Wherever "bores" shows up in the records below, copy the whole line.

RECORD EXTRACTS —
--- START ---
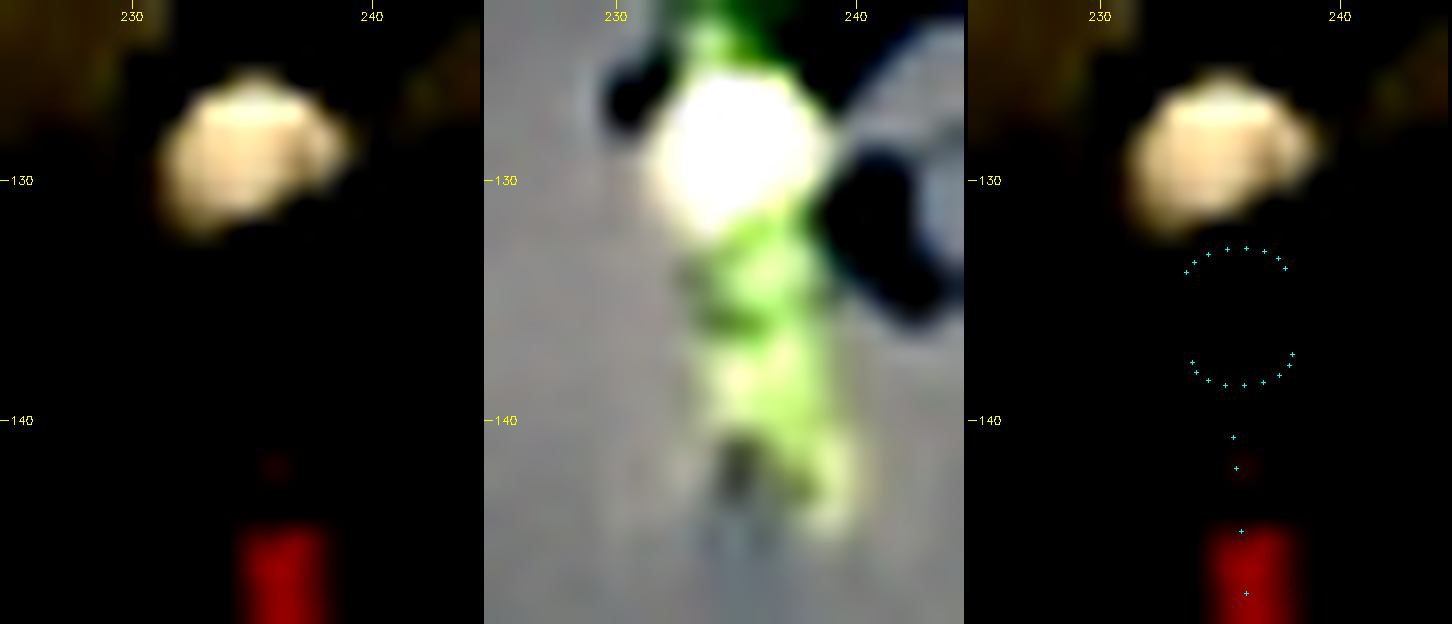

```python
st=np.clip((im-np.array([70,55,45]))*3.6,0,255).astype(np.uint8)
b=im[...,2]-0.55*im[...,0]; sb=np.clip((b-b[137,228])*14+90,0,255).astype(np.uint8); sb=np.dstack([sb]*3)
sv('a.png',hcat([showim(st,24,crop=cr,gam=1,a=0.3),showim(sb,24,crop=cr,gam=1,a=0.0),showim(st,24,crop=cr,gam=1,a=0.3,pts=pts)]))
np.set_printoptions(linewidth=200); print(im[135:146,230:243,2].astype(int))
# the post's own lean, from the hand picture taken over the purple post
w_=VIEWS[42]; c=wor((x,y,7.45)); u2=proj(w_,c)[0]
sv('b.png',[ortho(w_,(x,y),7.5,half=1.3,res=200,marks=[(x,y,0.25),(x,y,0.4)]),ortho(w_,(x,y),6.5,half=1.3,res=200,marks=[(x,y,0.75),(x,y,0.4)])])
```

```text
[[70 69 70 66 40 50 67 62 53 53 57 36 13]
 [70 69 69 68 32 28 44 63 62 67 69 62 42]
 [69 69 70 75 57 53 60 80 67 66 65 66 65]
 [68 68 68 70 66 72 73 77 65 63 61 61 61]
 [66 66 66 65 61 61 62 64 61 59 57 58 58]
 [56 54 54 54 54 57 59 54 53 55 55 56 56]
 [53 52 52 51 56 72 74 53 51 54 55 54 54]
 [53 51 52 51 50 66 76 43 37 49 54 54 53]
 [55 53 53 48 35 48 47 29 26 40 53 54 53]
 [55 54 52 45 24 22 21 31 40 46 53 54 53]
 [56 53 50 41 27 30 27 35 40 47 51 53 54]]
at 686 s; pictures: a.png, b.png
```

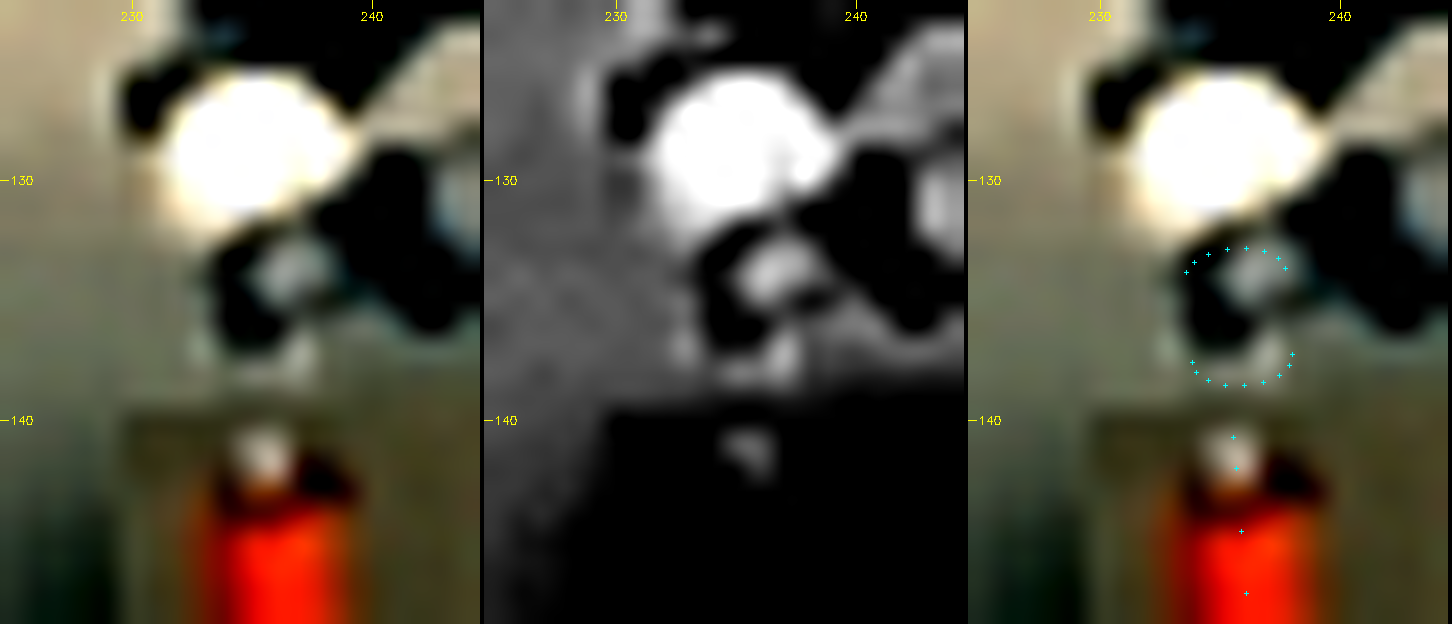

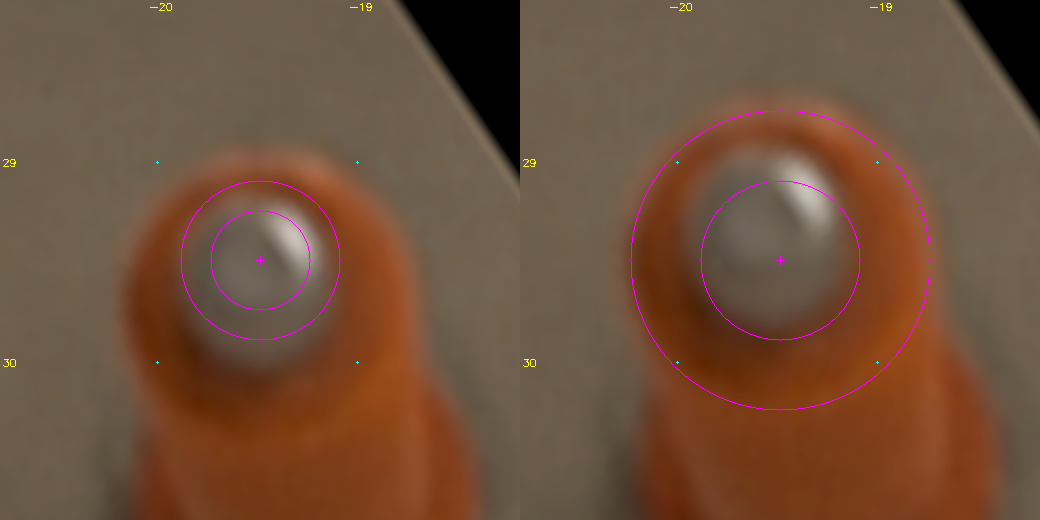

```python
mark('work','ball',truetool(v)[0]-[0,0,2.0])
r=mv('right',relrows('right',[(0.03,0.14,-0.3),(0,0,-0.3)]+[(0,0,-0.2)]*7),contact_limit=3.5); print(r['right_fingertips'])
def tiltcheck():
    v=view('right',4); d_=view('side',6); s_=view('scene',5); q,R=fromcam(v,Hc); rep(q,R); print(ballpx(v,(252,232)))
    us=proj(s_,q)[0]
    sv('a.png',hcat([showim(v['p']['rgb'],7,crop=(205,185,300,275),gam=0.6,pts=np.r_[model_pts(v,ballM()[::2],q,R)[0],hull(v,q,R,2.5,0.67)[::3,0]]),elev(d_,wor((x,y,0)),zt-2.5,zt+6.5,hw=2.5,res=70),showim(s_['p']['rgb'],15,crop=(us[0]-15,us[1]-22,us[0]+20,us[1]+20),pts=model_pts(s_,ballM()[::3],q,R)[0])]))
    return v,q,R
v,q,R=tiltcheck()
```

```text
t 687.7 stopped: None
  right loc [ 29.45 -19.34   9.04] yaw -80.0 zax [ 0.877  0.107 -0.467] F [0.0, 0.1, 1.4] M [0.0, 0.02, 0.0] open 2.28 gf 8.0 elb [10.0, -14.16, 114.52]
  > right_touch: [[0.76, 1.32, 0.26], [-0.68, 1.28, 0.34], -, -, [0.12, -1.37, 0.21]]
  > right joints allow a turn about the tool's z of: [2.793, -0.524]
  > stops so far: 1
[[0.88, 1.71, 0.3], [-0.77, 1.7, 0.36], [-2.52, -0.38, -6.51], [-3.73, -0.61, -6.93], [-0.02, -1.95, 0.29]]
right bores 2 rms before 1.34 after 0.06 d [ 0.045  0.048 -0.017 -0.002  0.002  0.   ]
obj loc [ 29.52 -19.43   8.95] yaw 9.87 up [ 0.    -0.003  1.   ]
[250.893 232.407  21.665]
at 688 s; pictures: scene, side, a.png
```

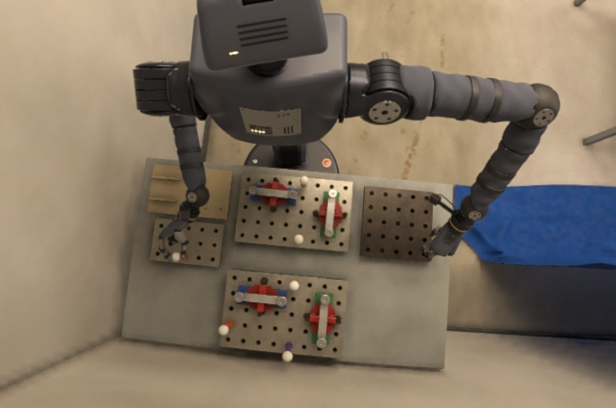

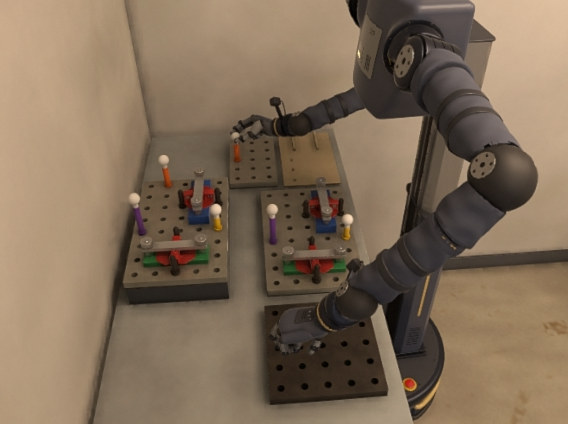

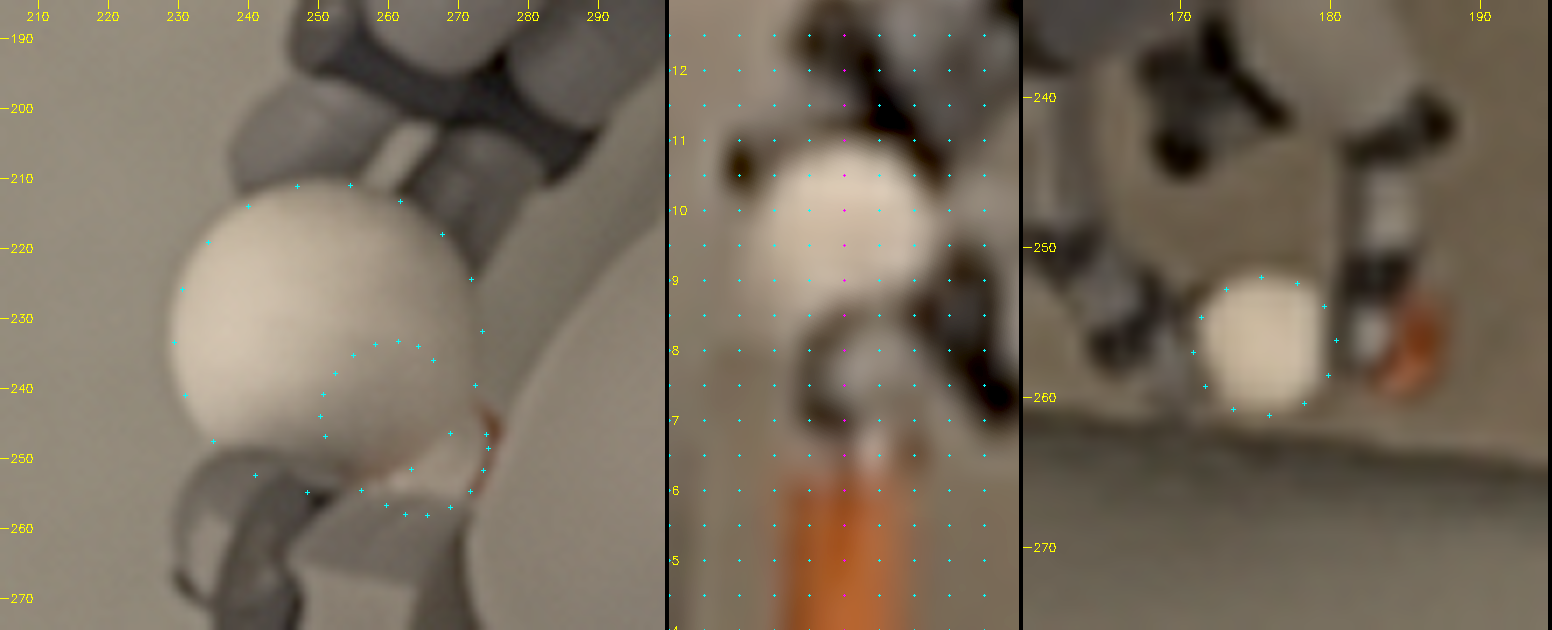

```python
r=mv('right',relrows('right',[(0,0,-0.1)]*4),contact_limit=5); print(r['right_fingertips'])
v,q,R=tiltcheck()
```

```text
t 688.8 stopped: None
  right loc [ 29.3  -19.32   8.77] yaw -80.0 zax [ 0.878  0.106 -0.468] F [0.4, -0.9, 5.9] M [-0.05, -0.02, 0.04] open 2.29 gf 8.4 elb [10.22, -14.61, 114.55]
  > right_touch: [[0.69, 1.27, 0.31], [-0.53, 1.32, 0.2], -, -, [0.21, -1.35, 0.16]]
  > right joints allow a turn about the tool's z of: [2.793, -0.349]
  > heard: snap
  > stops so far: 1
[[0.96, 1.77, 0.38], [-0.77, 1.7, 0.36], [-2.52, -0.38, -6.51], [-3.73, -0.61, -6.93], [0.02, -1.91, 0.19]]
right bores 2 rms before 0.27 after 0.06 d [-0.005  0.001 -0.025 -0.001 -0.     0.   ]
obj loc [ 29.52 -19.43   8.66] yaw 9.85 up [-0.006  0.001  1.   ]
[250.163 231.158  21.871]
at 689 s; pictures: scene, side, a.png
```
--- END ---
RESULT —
right bores 2 rms before 1.34 after 0.06 d [ 0.045  0.048 -0.017 -0.002  0.002  0.   ]
right bores 2 rms before 0.27 after 0.06 d [-0.005  0.001 -0.025 -0.001 -0.     0.   ]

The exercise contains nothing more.